ANLAR in English translation

moments
bir dakika
biraz
zaman
bir saniye
bir anlık
anında
anda
an
understands
anlamak
anlayın
anlayış
anlarım
knows
bilmek
haber
bilen
öğrenmek
biliyorum
bilirsin
tanıyorum
bilin
farkındayım
tanırım
times
zaman
sefer
vakit
kez
defa
süre
zamanında
kaçta
saati
sırası
now
şimdi
artık
hemen
derhâl
şu anda
şu an
simdi
şuan
bakalım
right
değil mi
doğru
tamam
hemen
sağ
tam
aynen
peki
iyi
düzgün
memories
bellek
hafıza
anısına
hatırasını
anı
anın
understand
anlamak
anlayın
anlayış
anlarım
know
bilmek
haber
bilen
öğrenmek
biliyorum
bilirsin
tanıyorum
bilin
farkındayım
tanırım
moment
bir dakika
biraz
zaman
bir saniye
bir anlık
anında
anda
an
time
zaman
sefer
vakit
kez
defa
süre
zamanında
kaçta
saati
sırası
understood
anlamak
anlayın
anlayış
anlarım

Examples of using Anlar in Turkish and their translations into English

{-}
  • Colloquial category close
  • Ecclesiastic category close
  • Ecclesiastic category close
  • Computer category close
  • Programming category close
Birincisi, eğer korkmuş küçük bir çocuk gibidavranmaya devam edersen anlar.
First of all, if you keep acting like a scared little boy, she will know.
Kimse nerede olduğunu bilmesse, orada olmadığını anlar.

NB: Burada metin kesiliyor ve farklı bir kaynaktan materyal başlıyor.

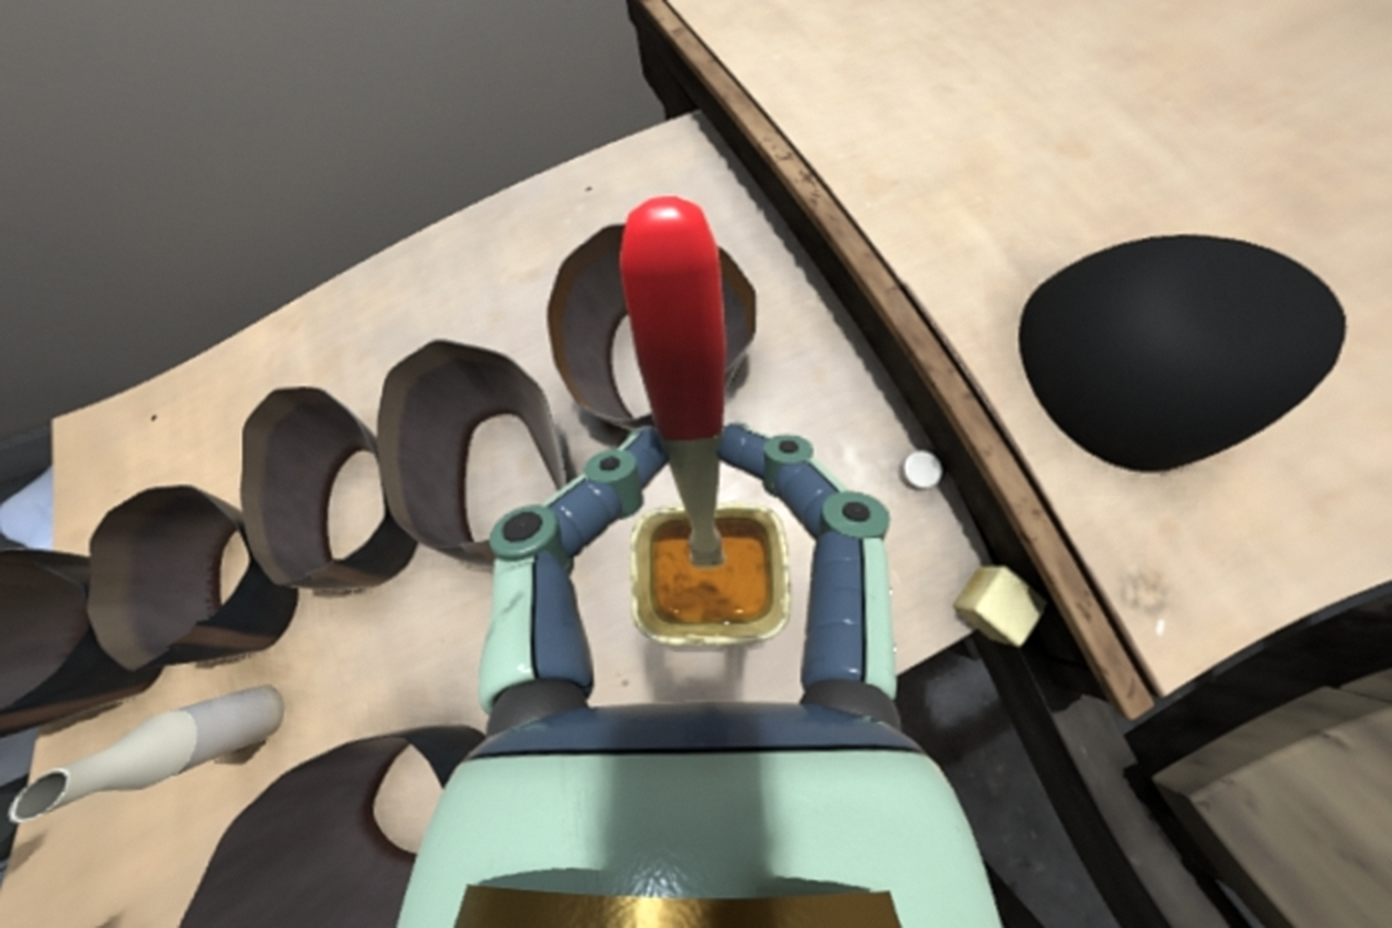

Nobody knows where you are when they realize you ain't there.
Yine de ikimiz güzel anlar geçirmek istiyoruz.
Still, the two of us want to make some fond memories together.

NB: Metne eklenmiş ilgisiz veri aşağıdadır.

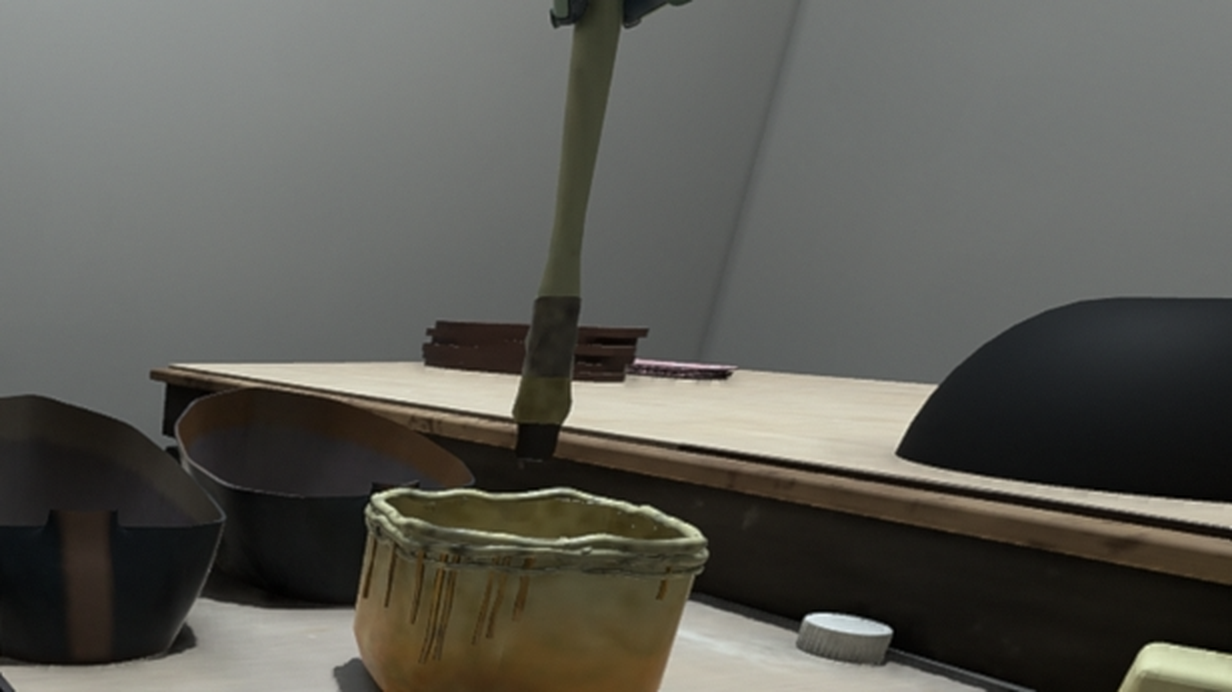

Konuştuğumuz anlar oldu ama konuşmadığımız anlar da oldu.
There's a time to talk and there's a time to… Not talk.
Geçen anlar hala nefesimde için için yanıyor.

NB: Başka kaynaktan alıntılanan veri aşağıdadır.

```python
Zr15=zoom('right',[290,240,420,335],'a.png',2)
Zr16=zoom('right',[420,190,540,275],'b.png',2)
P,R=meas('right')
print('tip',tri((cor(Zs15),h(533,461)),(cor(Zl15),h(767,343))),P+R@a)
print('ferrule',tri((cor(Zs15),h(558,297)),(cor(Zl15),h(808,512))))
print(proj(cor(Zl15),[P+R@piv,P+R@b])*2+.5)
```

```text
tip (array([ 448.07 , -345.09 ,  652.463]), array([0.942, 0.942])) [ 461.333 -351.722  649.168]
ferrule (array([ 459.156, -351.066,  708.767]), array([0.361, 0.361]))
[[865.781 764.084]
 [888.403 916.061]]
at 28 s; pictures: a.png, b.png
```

The moment that has passed are still smoldering in my breath.;
Teorik fizikçi deneyden ne anlar zaten?- Eh.
Understand about an experiment anyway? Ah. What would a theoretical physicist Eh.
Biliyor musun, Jackte oynarken kendimi geri zekalı hissettiğim anlar oldu.
You know, there were times when I was doing Jack that I actually felt retarded.
Soyunma odasına gidiyoruz. Son anlar.
Dressing room now. Final touches.
Çok iğne işi yapmış olanlar bu tür şeyleri anlar.
People who have done a lot of needlework know these things.
Radyoyu kurar, sinyalden anlar, kanaldan anlar..
He can set up the radio, knows signalling and channels.
Frankel sana bugün sıkıcı anlar yaşattı, değil mi?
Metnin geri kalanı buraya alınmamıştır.